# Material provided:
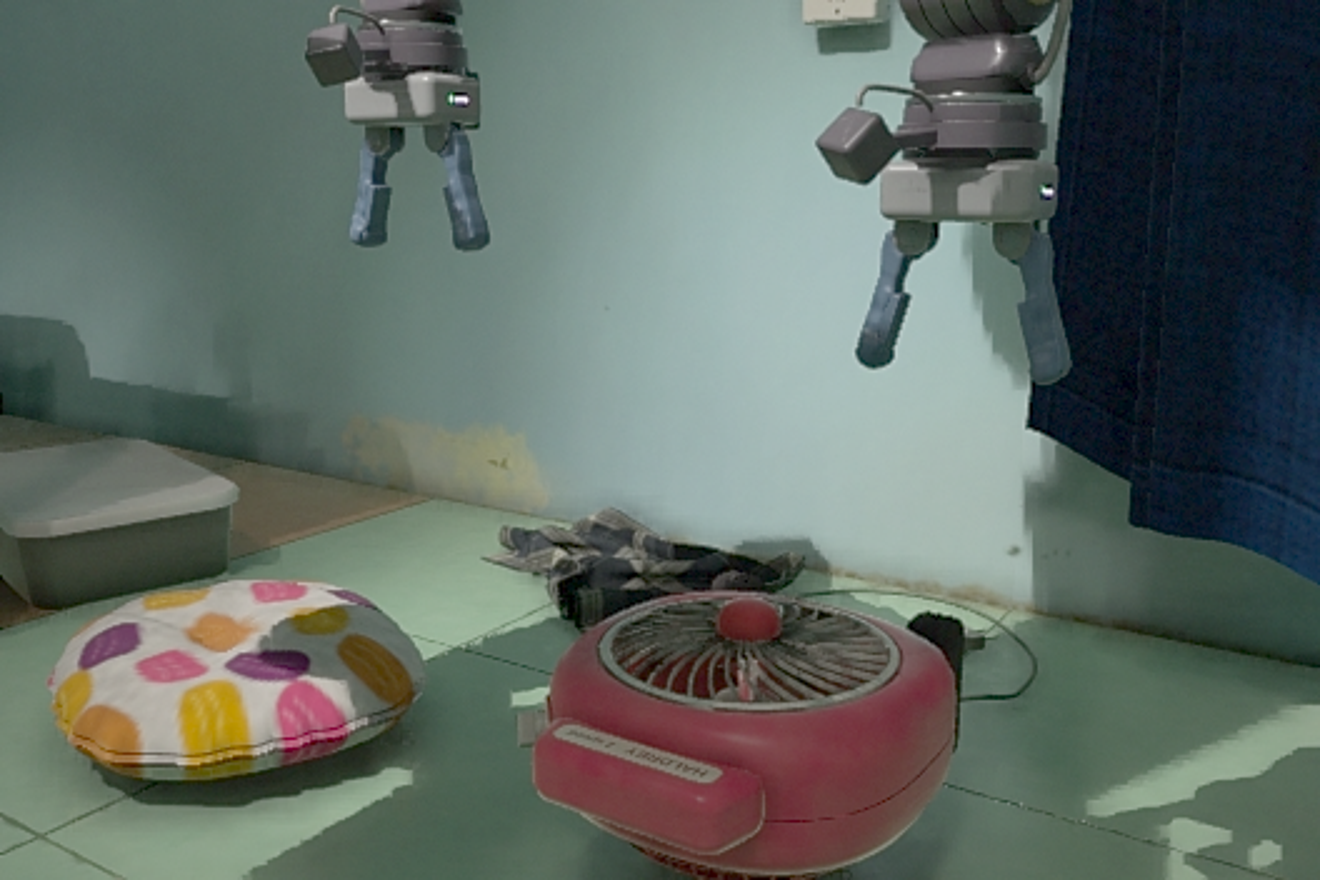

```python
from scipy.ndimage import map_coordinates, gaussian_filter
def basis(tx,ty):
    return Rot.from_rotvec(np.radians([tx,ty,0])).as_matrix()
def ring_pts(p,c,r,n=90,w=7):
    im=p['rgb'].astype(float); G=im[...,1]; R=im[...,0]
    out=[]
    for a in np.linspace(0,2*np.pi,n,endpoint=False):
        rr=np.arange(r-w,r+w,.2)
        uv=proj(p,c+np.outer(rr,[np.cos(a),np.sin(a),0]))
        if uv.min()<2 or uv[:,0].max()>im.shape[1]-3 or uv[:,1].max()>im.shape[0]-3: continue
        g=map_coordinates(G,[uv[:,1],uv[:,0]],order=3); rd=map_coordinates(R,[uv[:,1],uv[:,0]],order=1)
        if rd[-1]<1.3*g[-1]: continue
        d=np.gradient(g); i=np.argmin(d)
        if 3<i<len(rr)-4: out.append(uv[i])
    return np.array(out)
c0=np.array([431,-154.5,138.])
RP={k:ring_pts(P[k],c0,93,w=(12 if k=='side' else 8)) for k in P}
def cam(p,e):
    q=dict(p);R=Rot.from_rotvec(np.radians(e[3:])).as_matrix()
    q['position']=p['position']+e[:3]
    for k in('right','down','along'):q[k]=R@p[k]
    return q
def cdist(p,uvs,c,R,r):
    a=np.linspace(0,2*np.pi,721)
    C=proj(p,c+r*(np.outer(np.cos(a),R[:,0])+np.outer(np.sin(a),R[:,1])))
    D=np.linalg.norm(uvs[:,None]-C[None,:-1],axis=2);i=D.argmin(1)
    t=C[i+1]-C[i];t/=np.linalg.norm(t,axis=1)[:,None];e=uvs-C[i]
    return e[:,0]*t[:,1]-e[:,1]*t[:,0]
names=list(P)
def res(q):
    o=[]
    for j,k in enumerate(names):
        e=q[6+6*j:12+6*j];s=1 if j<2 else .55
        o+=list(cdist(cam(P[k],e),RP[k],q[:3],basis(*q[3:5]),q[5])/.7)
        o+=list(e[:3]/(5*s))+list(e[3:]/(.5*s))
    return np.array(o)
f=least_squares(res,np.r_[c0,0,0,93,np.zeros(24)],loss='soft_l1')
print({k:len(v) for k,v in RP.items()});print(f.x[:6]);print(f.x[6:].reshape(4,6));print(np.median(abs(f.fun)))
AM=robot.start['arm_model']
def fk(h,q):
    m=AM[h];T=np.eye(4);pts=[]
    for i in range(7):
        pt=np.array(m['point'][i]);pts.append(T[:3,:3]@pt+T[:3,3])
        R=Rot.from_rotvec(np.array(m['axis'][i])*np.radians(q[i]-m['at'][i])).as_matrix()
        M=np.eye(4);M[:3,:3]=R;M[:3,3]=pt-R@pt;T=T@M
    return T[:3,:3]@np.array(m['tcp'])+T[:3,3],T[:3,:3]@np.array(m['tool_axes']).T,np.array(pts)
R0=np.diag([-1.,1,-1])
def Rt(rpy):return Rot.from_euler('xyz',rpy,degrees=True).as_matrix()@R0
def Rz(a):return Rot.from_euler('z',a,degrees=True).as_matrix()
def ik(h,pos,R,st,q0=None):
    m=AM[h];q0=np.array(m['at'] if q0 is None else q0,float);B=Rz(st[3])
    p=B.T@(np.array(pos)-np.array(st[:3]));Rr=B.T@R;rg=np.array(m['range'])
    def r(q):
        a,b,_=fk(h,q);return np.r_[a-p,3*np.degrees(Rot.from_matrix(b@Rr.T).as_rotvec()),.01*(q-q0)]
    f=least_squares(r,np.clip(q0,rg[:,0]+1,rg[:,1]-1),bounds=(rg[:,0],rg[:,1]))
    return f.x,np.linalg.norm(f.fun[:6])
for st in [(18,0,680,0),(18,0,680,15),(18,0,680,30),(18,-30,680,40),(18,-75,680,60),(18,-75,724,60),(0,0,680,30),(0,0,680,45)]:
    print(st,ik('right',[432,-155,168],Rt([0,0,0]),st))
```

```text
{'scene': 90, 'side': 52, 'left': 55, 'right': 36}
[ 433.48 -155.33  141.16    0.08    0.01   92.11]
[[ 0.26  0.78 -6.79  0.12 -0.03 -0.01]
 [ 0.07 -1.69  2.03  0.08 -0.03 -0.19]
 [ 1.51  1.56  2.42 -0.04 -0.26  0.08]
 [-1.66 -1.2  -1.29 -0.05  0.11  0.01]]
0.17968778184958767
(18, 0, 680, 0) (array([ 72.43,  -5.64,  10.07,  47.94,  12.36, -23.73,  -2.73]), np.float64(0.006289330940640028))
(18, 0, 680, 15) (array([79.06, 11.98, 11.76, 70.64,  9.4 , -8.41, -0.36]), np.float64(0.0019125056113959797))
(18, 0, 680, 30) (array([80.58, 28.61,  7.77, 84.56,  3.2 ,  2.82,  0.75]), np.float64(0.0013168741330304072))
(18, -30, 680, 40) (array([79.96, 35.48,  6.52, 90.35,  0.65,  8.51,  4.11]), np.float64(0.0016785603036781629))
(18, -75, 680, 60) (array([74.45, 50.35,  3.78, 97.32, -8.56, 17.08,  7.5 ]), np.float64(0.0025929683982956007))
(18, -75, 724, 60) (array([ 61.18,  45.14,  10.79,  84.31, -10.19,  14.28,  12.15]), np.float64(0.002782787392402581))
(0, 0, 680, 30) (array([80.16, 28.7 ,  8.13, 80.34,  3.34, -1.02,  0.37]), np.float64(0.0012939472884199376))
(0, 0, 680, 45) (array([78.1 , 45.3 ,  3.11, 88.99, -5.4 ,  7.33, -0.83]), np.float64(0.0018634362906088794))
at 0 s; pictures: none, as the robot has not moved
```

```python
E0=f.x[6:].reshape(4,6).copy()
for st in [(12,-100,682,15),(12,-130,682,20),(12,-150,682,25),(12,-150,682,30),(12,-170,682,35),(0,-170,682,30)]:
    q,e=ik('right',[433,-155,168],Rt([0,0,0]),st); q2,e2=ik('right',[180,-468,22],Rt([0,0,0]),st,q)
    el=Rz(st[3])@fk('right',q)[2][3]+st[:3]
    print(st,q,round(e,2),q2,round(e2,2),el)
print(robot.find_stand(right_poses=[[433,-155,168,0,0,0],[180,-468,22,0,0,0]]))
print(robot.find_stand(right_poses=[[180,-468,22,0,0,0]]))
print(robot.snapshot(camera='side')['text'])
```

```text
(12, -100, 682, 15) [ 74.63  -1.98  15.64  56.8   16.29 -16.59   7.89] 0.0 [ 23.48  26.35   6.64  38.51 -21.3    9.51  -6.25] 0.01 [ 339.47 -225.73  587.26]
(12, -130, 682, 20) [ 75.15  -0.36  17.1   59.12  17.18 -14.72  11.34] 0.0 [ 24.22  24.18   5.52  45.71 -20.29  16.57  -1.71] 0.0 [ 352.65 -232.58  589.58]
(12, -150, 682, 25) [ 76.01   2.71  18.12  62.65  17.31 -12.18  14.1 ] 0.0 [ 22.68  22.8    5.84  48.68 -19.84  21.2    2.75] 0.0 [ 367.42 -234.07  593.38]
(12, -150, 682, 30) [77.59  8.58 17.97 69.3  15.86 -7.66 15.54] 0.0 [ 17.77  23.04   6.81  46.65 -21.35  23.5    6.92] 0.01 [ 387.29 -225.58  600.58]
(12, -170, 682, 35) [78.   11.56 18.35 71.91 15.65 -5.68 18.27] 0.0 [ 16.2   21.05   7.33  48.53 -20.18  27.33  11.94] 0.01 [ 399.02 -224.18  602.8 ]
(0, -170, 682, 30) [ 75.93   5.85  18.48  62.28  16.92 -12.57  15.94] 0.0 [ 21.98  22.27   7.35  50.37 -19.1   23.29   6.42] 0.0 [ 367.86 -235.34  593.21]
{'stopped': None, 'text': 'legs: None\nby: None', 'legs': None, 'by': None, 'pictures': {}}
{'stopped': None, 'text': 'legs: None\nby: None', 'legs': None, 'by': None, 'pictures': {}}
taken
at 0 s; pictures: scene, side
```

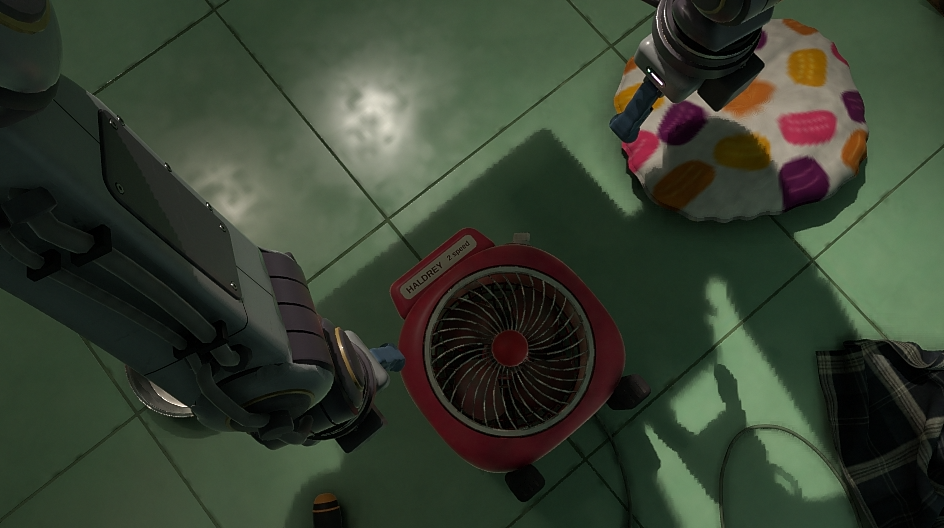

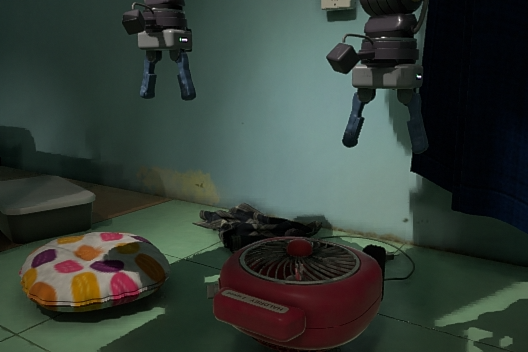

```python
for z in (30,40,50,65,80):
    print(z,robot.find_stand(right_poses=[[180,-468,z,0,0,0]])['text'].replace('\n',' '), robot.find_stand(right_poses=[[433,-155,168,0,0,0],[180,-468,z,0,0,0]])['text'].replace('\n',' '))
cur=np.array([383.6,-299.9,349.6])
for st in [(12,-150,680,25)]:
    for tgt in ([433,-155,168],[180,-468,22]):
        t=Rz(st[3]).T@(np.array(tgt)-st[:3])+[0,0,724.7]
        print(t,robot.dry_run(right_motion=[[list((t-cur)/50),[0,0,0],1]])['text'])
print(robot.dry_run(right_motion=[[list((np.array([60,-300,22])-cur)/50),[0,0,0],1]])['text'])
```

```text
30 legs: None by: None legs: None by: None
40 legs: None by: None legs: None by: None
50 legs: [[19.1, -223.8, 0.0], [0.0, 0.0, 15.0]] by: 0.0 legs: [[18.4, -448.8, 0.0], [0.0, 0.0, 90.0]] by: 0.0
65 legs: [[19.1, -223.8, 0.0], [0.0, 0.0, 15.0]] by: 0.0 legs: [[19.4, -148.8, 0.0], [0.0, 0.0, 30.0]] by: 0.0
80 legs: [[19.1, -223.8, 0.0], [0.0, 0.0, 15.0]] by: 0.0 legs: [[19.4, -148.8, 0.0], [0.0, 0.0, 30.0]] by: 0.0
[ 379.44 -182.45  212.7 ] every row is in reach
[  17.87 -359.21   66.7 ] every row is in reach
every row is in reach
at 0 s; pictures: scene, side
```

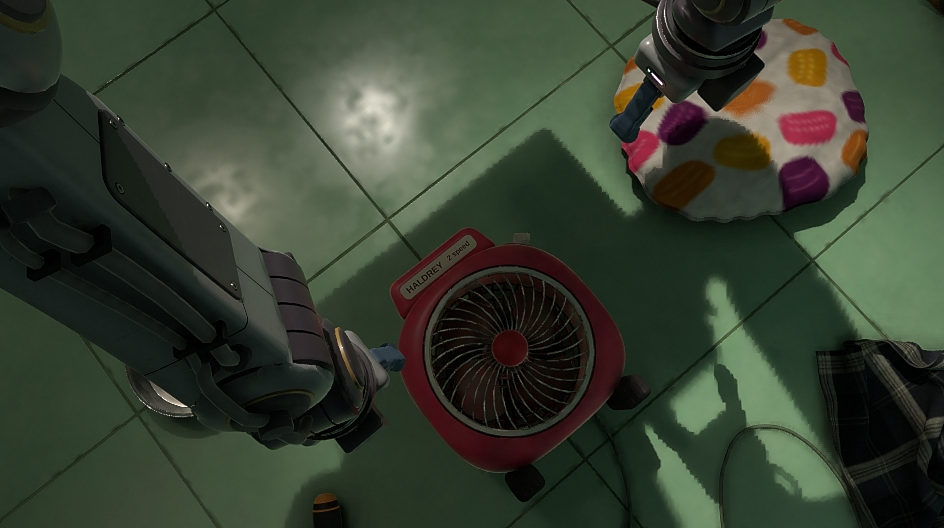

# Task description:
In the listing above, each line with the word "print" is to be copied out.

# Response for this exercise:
print({k:len(v) for k,v in RP.items()});print(f.x[:6]);print(f.x[6:].reshape(4,6));print(np.median(abs(f.fun)))
    print(st,ik('right',[432,-155,168],Rt([0,0,0]),st))
    print(st,q,round(e,2),q2,round(e2,2),el)
print(robot.find_stand(right_poses=[[433,-155,168,0,0,0],[180,-468,22,0,0,0]]))
print(robot.find_stand(right_poses=[[180,-468,22,0,0,0]]))
print(robot.snapshot(camera='side')['text'])
    print(z,robot.find_stand(right_poses=[[180,-468,z,0,0,0]])['text'].replace('\n',' '), robot.find_stand(right_poses=[[433,-155,168,0,0,0],[180,-468,z,0,0,0]])['text'].replace('\n',' '))
        print(t,robot.dry_run(right_motion=[[list((t-cur)/50),[0,0,0],1]])['text'])
print(robot.dry_run(right_motion=[[list((np.array([60,-300,22])-cur)/50),[0,0,0],1]])['text'])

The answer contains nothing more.